Putting all those snippets together to a valid C program4 and executing it yields the file solution.h5. Using h5dump we can verify that the file indeed contains our data and metadata:

$ h5dump solution.h5
HDF5 "solution.h5" {
GROUP "/" {
   GROUP "important_data" {
      ATTRIBUTE "content" {
         DATATYPE  H5T_STRING {
            STRSIZE 50;
            STRPAD H5T_STR_NULLTERM;
            CSET H5T_CSET_ASCII;
            CTYPE H5T_C_S1;
         }
         DATASPACE  SCALAR
         DATA {
         (0): "Contains a dataset with the answer to everything!"
         }
      }
      DATASET "my_cool_data" {
         DATATYPE  H5T_IEEE_F32LE
         DATASPACE  SIMPLE { ( 3, 3 ) / ( 3, 3 ) }
         DATA {
         (0,0): 42, 42, 42,
         (1,0): 42, 42, 42,
         (2,0): 42, 42, 42.42
         }
         ATTRIBUTE "mean" {
            DATATYPE  H5T_IEEE_F32LE
            DATASPACE  SCALAR
            DATA {
            (0): 42.05
            }
         }
      }
   }
}
}

Examples for reads are omitted as they are conceptually similar to writes. More examples of short HDF5 programs can be found here.

Parallelism in HDF5

All we have seen so far is how to write data using a single process on a single client. In the context of HPC, parallel access to HDF5 files is necessary. Otherwise, the I/O performance would be limited by the throughput of a single process on a single client. Multiple approaches exist for parallel access.

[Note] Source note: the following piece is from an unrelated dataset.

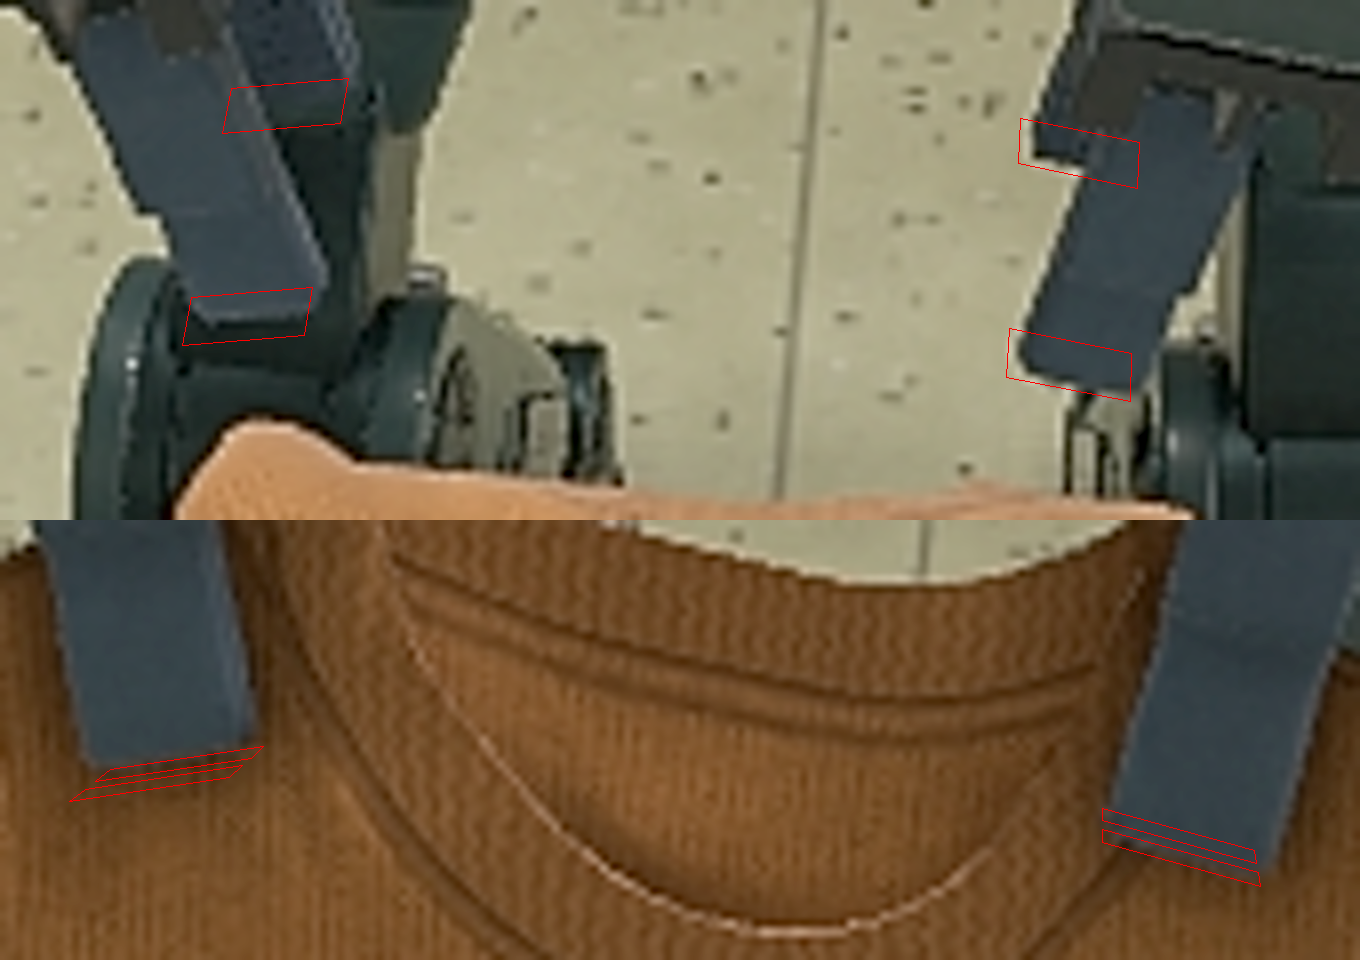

The most straightforward way is to write one HDF5 file per process and “stitch” them together using external links in a central file. Even though this approach is older than HDF5, it is further supported with Virtual Datasets (VDS), added in release 1.10. A VDS is an object which behaves similarly to a single dataset. In reality, however, it is a mapping to other datasets that may be part of another file.

Nevertheless, using multiple files contradicts the idea of a single container with all necessary data. For real parallel access to a single file Parallel HDF5 (PHDF5) was added in version 1.0.1 using MPI-IO. Files are accessed with PHDF5 by passing a modified file access property list containing a reference to an MPI communicator at open or create time:

hid_t plist_id = H5Pcreate(H5P_FILE_ACCESS);
H5Pset_fapl_mpio(plist_id, comm, info);
H5Fopen("my_file.h5", H5F_ACC_RDWR, plist_id);

Reads and writes are performed using the regular functions and appropriate dataspace selections. Care must be taken on which operations are collective (i.e., all processes must participate) or independent. All modifications of the file’s structural metadata, such as creating or linking objects, are always collective. Reads and writes can either be collective or independent, which is controlled by the data transfer property list. In most cases, collective I/O leads to higher throughput.

Despite its easy usage, it is hard to get good performance with PHDF5. I/O on a parallel distributed file system alone is a complex task where throughput is influenced by many factors. The introduction of additional I/O layers further complicates I/O tuning5.

Virtual File Layer

For PHDF5, MPI-IO was added as an additional storage interface next to POSIX. This gave rise to the idea of a plugin system for different storage backends. Consequently, the structure of the HDF5 library was changed, and the Virtual File Layer (VFL) was introduced in version 1.4. Instead of using POSIX or MPI-IO directly, all I/O calls are abstracted and passed to a Virtual File Driver (VFD). The VFD, in turn, will map the linear address space of an HDF5 file to the address space of a storage backend. VFDs are used by manipulating the file access property list and setting the respective driver, which must be registered beforehand. For details on registering a VFD with the HDF5 library, please refer to HDF5’s documentation. HDF5 provides several pre-defined VFDs. Some interesting examples are:

  • H5FD_CORE: perform I/O to RAM
  • H5FD_SEC2: default VFD using POSIX
  • H5FD_MPIIO: parallel access via MPI-IO
  • HDF5_HDFS: direct access to files in Hadoop Distributed File System
  • H5FD_ROS3: direct read-only access to files stored in Amazon S3
  • H5FD_MULTI: call different underlying VFDs depending on the address range accessed

In addition, users can implement their own VFD to support their specific storage needs. Currently, work is done to enable the dynamic loading of plugins at runtime.

Limits of VFDs

VFDs only abstract I/O calls (i.e., only handle byte streams) and are therefore unaware of the HDF5 data model. Though decisions can be made based on address ranges (e.g., as in H5FD_MULTI), the file’s structure can not be changed to leverage features of modern storage technologies. In practice, this approach excludes storage types that could (more or less) directly map the data model like, for example, DAOS.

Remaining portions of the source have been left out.